The consumption currents of processors have reached a high value. For the latest models of Pentium III (Coppermine), this current reaches 20 amperes. Such a high level is a serious load — not only for processor cores (a surface area of 1 cm²), but also for power supply units. High levels of electric power are dangerous for processor chips because they inevitably are accompanied by significant heat emission. This often leads to local overheating of semiconductors. Besides violation of thermal modes required for proper operation of semiconductors, the chips are exposed to significant dynamic loads, which can destroy internal structures mechanically due to uneven expansion of the chip.

To solve the problem of CPU temperature-mode optimization, Intel developers replaced the constant core voltage level with a variable voltage level. The core voltage now depends on the consumption current, the value of which depends on the processor workload. The higher the current, the lower the processor's core voltage. This voltage decreases from the initial level, stated in the processor specification and set by the Voltage Identification (VID) contacts, to approximately 0.2 V at the maximum workload of the latest models.

As a result, it became necessary to introduce the changes into the Voltage Regulator Module (VRM) specifications. This module, integrated into the motherboard, converts standard voltage delivered by the power supply unit to the level required for correct operation of the processor core. For processors based on the Tualatin core, the VRM module of the motherboard must comply with the 8.5 specification (Fig. 4.6).

Figure 4.6: Changing the core supply voltage, depending on the consumed current (Icore), in accordance with the 8.5 specification

The power supply of Pentium 4 and Celeron with Socket 478 slots is organized the same way.

The previously mentioned changes also relate to the FSB: The amplitude of transmitted pulses was decreased to 1.25 V. (Previously, this level was 1.5 V.)

Support for processors based on the Tualatin core is implemented in newer motherboards based on special chipset models. In models oriented toward desktop PCs, this is the modified version of the 810E2 chipset and the 815 (Step B) chipset family from Intel. The latter is represented by the following models: 815, 815P, 815G, 815E, 815EP, and 815EG.
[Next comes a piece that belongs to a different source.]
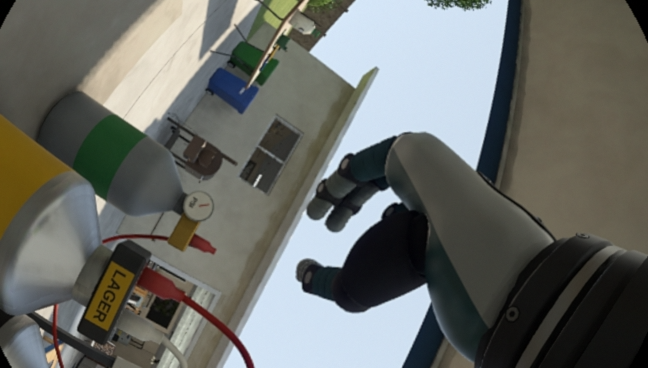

Besides this, support for these processor models is implemented by system logic sets from Ali, SiS, and Via Technologies. These chipsets are based on well-known sets and usually have the T character in their marking. The list of such products includes Ali Aladdin Pro 5T from Ali; SiS630ET, SiS630ST, SiS633T, and SiS635T from SiS; and VIA Apollo PLET, VIA Apollo Pro133T, VIA Apollo Pro266T, VIA ProSavage PL133T, VIA ProSavage PN133T, and VIA ProSavageDDR PN266T chipsets designed and manufactured by Via Technologies.
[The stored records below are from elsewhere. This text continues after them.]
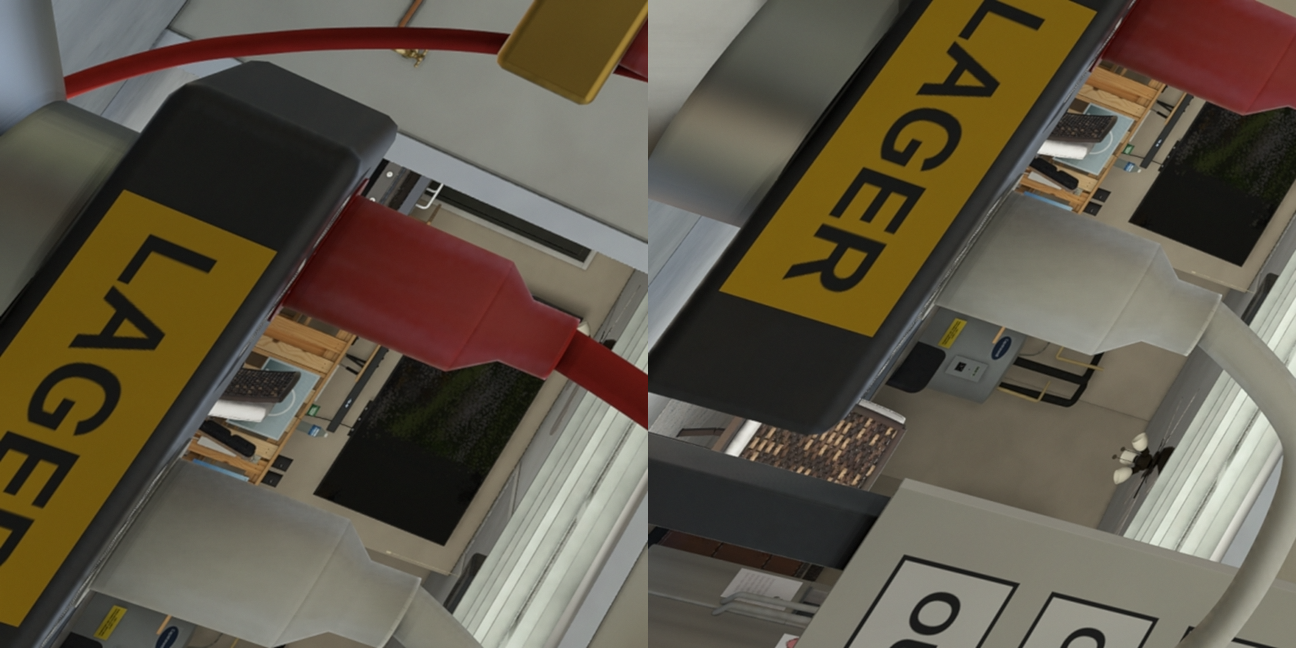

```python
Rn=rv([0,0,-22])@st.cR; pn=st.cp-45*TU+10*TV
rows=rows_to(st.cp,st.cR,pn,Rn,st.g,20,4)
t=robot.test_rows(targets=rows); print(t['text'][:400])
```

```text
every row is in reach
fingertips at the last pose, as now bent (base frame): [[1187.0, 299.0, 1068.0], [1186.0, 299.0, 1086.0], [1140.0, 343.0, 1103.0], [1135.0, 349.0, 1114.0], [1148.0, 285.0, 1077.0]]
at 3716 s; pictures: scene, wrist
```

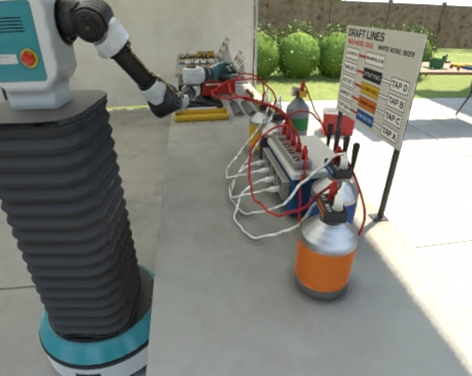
Chipsets from Intel, Ali, SiS, and Via, in combination with VRM 8.5, implement support not only for processors based on the Tualatin core, but also for earlier processors based on the Coppermine core.

Intel Pentium 4/Celeron (Willamette, Northwood)

Intel Pentium 4 processors have principally new architecture (Fig. 4.7). They are based on the Intel NetBurst microarchitecture. The first models were released in 2000. They contained 42 million transistors and were created using a well-checked 0.18-micrometer technology, tested on previous-generation processors. The new core was named Willamette.

Figure 4.7: Pentium III (Coppermine, Socket 370) and Pentium 4 (Willamette, Socket 423) processors

The usage of hyperpiping technology in the Pentium 4 architecture allowed Intel to significantly increase the operating frequency. The first processors of this line have operating frequencies of 1.3 GHz, 1.4 GHz, 1.5 GHz, and so on.

To ensure nonstop operation of the long pipeline (20 steps) at a high frequency, significant modifications had to be introduced into internal core architecture. For example, the Advanced Dynamic Execution Engine technology improves branch prediction, and the Arithmetic Logic Unit (ALU) operates at the doubled core frequency.

High performance comes with efficient operation of the on-die L1 cache memory (8 KB) and L2 cache memory (256 KB in the Willamette core). As with Pentium III (Coppermine), L2 cache is connected via a 256-bit bus (Advanced Transfer Cache). It operates at the core frequency, ensuring high efficiency of cache operation.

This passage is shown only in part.